三菱重工業は、広島高速交通が運営する新交通システム「アストラムライン」向けの新型車両7000系AGTの最終編成分にあたる第24編成の納入を完了したと2月12日に発表。県内の車両工場で製造し運行する“地産地走”に寄与したとアピールしている。
7000系AGT(Automated Guideway Transit:電力駆動により完全自動走行する、ゴムタイヤ方式の新交通システム)は、1994年のアストラムライン開業時から運行する他社製車両の後継として、三菱重工が2020年に受注したもの。広島県内の三菱重工業三原製作所(三原市)で製造された車両を、同じ県内の広島市で運行する地産地走を通じて、地域の持続的発展に貢献したいという関係者の思いが集約されているという。
軽量で高い耐久性とリサイクル性を備えたアルミ構体を車体に採用したほか、フリースペースの設置などにより乗客の利便性向上を図ったのが特徴。三菱重工は累計24編成(144両)の車両を納入しており、今回の納入で同路線の車両はすべて三菱重工製になったという。今回納入した第24編成は2月4日に営業運転を開始した。

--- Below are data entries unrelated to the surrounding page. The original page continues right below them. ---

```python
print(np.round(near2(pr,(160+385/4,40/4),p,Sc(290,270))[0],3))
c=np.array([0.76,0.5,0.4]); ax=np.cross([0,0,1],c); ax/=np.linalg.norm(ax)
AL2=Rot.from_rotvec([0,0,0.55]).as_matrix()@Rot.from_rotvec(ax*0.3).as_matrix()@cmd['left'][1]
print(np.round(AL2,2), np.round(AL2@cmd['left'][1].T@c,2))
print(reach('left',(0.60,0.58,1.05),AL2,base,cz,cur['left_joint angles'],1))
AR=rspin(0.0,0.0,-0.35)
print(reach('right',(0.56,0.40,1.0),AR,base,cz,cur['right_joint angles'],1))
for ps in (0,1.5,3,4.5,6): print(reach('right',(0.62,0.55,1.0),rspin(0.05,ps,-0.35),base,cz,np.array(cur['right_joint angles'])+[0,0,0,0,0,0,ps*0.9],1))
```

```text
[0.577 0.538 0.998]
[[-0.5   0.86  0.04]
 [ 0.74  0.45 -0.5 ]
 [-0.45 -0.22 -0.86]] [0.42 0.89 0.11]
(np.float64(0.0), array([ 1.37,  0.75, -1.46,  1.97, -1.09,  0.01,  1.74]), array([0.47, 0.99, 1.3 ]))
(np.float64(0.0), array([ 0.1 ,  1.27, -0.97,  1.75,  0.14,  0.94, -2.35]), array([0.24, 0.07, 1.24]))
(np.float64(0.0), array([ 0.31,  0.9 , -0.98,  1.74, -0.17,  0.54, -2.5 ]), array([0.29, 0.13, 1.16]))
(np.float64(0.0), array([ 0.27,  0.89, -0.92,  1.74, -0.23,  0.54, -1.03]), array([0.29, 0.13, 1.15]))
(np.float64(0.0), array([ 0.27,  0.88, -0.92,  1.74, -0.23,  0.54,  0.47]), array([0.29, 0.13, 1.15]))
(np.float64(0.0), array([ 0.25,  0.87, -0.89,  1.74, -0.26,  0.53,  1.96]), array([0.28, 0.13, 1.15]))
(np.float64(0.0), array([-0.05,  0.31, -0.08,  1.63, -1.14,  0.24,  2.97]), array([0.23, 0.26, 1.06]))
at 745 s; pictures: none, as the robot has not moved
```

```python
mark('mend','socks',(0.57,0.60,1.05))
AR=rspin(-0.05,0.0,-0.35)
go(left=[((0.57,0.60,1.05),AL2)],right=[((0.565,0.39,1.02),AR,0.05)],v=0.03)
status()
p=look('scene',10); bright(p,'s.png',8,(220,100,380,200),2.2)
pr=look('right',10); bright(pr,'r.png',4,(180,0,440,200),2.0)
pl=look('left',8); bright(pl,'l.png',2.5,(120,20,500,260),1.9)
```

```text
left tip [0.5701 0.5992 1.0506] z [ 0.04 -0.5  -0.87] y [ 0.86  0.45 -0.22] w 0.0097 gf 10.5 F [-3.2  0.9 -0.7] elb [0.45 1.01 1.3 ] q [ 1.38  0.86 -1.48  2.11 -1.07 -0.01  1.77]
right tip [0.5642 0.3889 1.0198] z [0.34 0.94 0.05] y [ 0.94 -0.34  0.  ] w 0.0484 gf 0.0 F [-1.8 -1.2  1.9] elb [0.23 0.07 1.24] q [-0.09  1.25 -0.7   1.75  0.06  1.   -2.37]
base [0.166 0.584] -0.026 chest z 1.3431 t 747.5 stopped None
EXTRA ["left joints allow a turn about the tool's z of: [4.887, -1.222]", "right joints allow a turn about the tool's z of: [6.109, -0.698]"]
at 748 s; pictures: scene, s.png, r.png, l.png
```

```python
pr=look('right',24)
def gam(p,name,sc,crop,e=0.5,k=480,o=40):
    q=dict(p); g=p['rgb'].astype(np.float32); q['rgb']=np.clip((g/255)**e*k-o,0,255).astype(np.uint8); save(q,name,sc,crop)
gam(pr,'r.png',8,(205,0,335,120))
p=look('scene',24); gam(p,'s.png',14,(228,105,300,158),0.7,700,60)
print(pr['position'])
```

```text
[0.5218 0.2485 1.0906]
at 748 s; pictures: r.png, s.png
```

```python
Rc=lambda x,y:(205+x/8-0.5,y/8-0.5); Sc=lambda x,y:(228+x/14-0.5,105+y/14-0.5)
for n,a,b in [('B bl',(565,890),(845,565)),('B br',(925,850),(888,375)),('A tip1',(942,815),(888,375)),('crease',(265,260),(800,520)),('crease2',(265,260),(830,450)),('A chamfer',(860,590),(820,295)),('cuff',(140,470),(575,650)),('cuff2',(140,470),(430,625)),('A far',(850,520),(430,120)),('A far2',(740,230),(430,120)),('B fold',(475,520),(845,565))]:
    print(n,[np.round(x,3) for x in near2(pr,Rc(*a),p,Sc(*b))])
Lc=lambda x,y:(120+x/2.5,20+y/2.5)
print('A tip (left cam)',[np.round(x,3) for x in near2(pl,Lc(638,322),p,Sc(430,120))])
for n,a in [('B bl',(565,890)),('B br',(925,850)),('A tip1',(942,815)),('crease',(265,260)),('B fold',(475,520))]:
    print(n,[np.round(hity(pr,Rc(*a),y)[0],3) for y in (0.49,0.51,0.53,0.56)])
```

アストラムラインは、広島市中心部の本通駅から北西に位置する都市拠点・西風新都の広域公園前駅までを結ぶ路線で、車体のクロームイエロー(和名:やまぶき色)は「平和、寛大、理想」という色の意味を持っており、国際平和都市・広島の公共交通として利用者に親しまれている。路線延長は、新交通システムでは日本最長となる18.4km。